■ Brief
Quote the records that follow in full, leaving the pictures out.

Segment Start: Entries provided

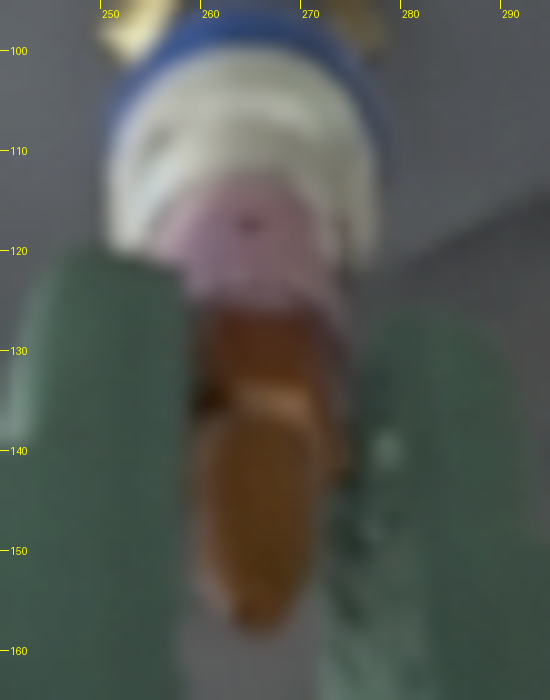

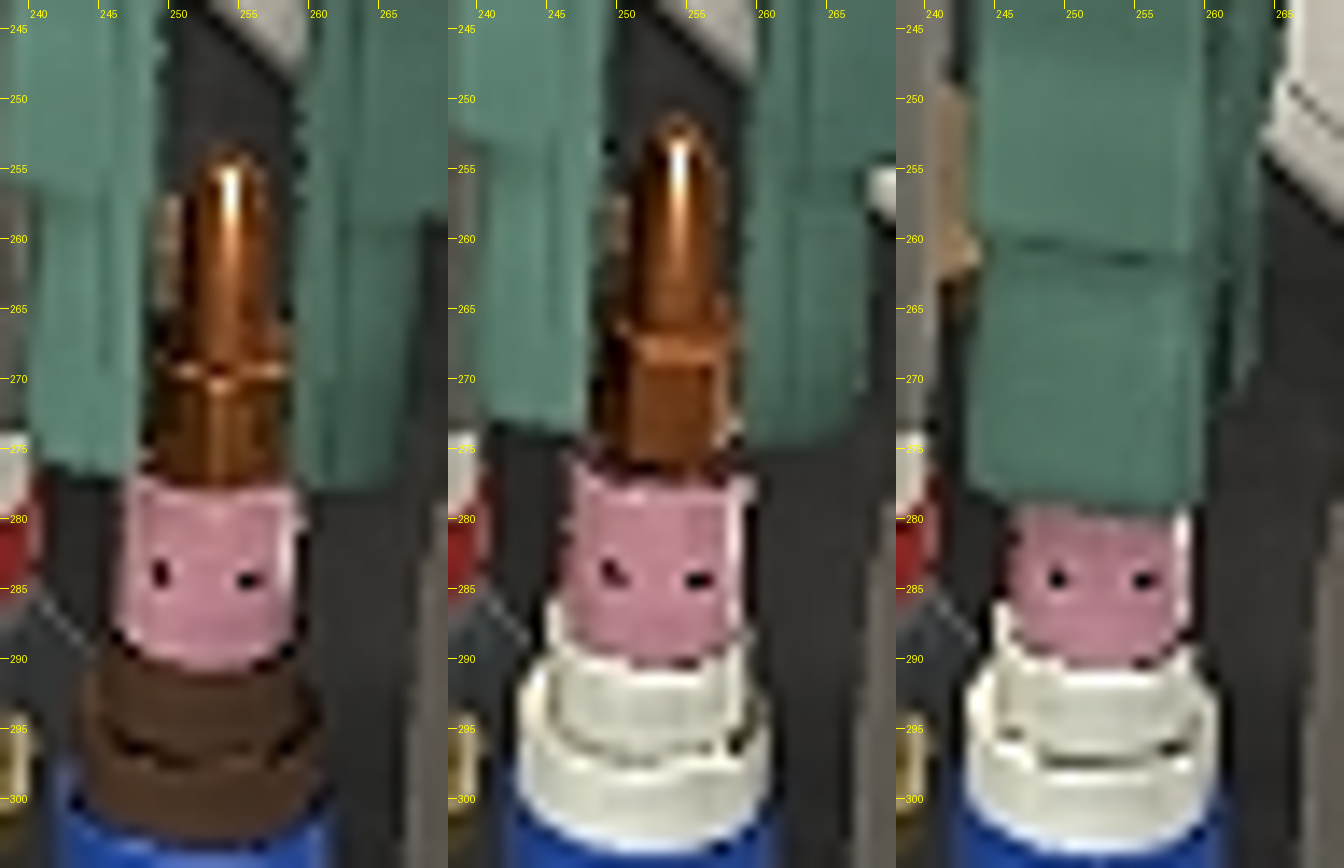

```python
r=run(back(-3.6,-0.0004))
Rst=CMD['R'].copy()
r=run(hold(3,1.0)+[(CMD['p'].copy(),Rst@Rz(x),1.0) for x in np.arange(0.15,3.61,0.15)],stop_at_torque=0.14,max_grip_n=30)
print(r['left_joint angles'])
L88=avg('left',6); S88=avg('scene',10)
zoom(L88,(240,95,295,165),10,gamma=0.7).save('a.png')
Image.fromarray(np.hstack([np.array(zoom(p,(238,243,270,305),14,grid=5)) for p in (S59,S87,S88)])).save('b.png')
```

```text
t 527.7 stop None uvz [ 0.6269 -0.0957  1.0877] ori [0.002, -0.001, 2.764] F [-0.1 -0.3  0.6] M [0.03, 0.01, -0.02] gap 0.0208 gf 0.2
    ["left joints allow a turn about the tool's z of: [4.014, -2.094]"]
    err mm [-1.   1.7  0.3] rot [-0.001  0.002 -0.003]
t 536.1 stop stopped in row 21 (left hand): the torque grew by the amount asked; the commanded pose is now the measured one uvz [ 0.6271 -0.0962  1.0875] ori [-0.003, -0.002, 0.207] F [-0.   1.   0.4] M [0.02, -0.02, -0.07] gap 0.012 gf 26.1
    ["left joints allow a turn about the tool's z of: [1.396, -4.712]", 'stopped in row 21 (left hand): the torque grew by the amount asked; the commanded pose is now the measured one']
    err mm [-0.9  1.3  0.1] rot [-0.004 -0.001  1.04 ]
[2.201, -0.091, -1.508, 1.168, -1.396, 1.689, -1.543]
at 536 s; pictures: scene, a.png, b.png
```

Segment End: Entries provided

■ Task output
```python
r=run(back(-3.6,-0.0004))
Rst=CMD['R'].copy()
r=run(hold(3,1.0)+[(CMD['p'].copy(),Rst@Rz(x),1.0) for x in np.arange(0.15,3.61,0.15)],stop_at_torque=0.14,max_grip_n=30)
print(r['left_joint angles'])
L88=avg('left',6); S88=avg('scene',10)
zoom(L88,(240,95,295,165),10,gamma=0.7).save('a.png')
Image.fromarray(np.hstack([np.array(zoom(p,(238,243,270,305),14,grid=5)) for p in (S59,S87,S88)])).save('b.png')
```

```text
t 527.7 stop None uvz [ 0.6269 -0.0957  1.0877] ori [0.002, -0.001, 2.764] F [-0.1 -0.3  0.6] M [0.03, 0.01, -0.02] gap 0.0208 gf 0.2
    ["left joints allow a turn about the tool's z of: [4.014, -2.094]"]
    err mm [-1.   1.7  0.3] rot [-0.001  0.002 -0.003]
t 536.1 stop stopped in row 21 (left hand): the torque grew by the amount asked; the commanded pose is now the measured one uvz [ 0.6271 -0.0962  1.0875] ori [-0.003, -0.002, 0.207] F [-0.   1.   0.4] M [0.02, -0.02, -0.07] gap 0.012 gf 26.1
    ["left joints allow a turn about the tool's z of: [1.396, -4.712]", 'stopped in row 21 (left hand): the torque grew by the amount asked; the commanded pose is now the measured one']
    err mm [-0.9  1.3  0.1] rot [-0.004 -0.001  1.04 ]
[2.201, -0.091, -1.508, 1.168, -1.396, 1.689, -1.543]
at 536 s; pictures: scene, a.png, b.png
```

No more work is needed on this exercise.